A few weeks back, I sat down with the commissioner of this animation to help understand his vision a bit better.  When it comes to animations, specifically commissions, I want to make sure I get the ‘feel’ that a commissioner wants, as I believe that animations should be designed to invoke a particular emotion.

 

Scoping the project is usually done by taking my overall ‘vision’ and crunching it down into producible scenes via storyboard while conferencing with the commissioner.  The initial idea for “Steel Echo” was to have this robotic dragon character ‘breaking out’ of a holding facility while delivering the idea that the character was not an antagonist.  This took my 30 second budget for intro animation and broke it into 7 distinguishable scenes, each only lasting a few seconds.  These scenes can then be imported to a linear video editor to make sure the ‘feel’ of the timing is what the commissioner wants.

As you can see these are very rough and contain notes for motion.


After this approval phase, Each scene is given a very quick paint render to help get the proper ‘color feel’ for the final scenes.  This also determines the palette which I want to use.  I usually research a ton of animated cinematic work for this process, with one of my larger influences being the Blizzard Animations.  Each animation produced by blizzard is able to captivate excitement within the span of a few seconds to a minute, which is exactly what I want to do with my own work.  This helps me construct the pacing of the work as well as initial dialog for the character.




Below is a bit of a peek at the comparisons between my initial thumbnail designs versus their completed production renders.

Once this is complete, I begin to analyze each scene and its requirements for assets, timing, and other elements such as required sound effects and external references I might need.  While it would take too long to give a super detailed look at every scene, I can show you how a few were made.

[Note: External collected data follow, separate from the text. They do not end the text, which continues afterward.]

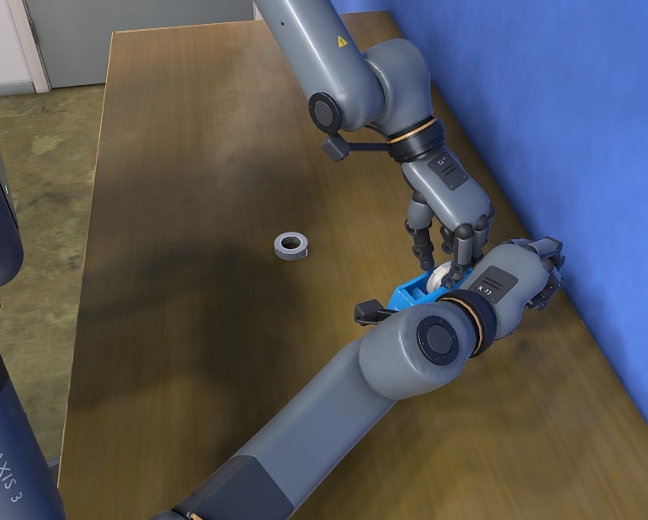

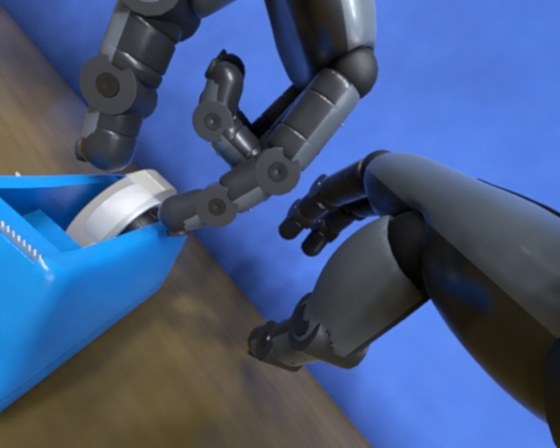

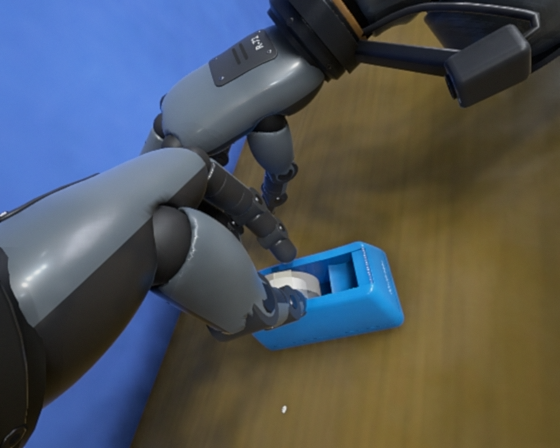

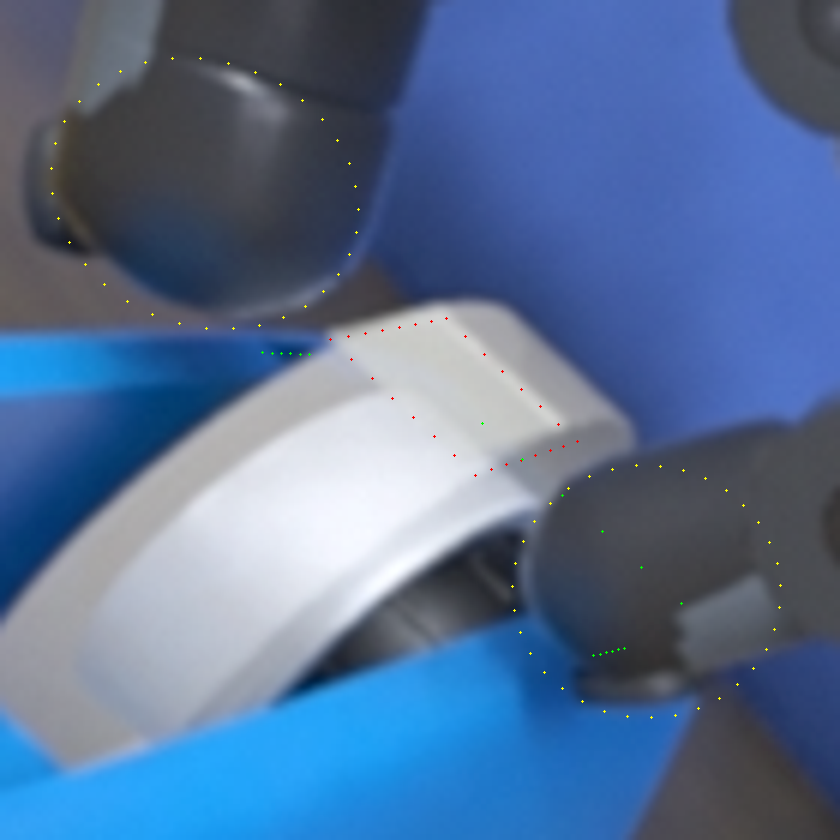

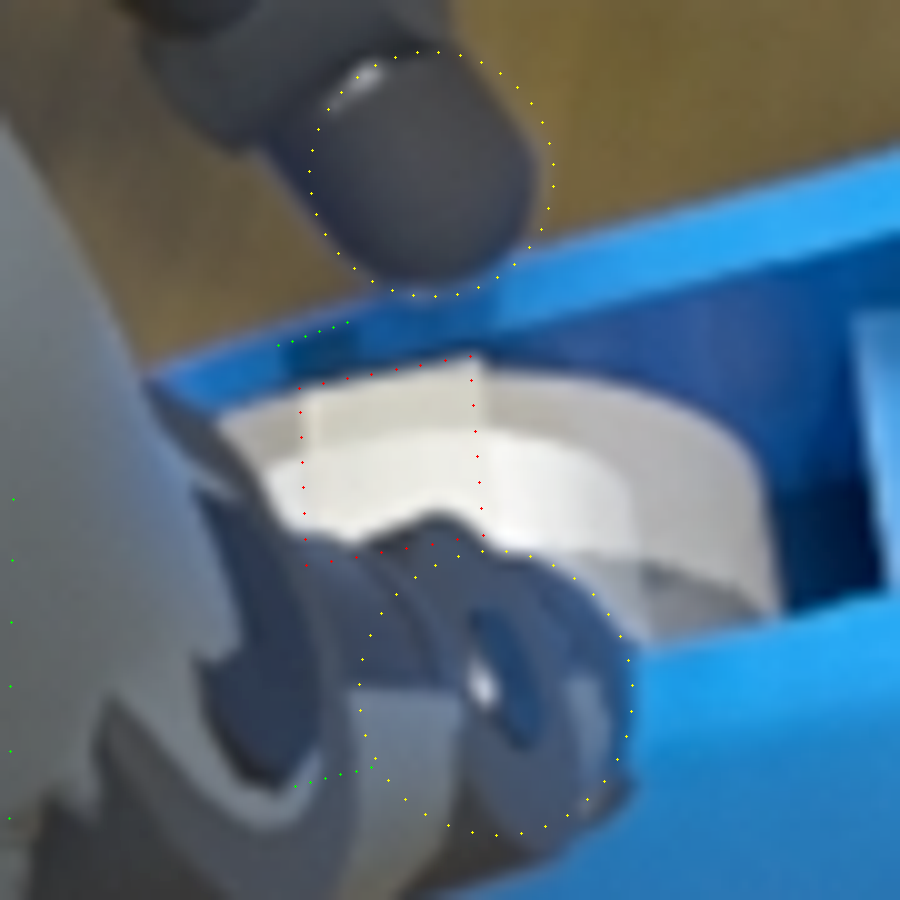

Scene 4 (Dragon’s Eyes): Probably the most popular teased scene based on twitter (ironically drawing more attention than the final animation), was the scene in which I show the character’s machine eyes coming to life.  This scene ended up getting a few revisions due to the eyes not working properly but the final scene was constructed using the following methods.



First off, the characters face, eyebrows, snout are all 2D painted assets with 3D ocular inserts created from several lens objects made in photoshop.  These objects were positioned in a movable lens rig in such a way that I could control the pitch, yaw, roll, focus length, and rotation of every object.  This rig was then adjusted to focus on timing cues and inserted into the back of each 2D eye cutout. 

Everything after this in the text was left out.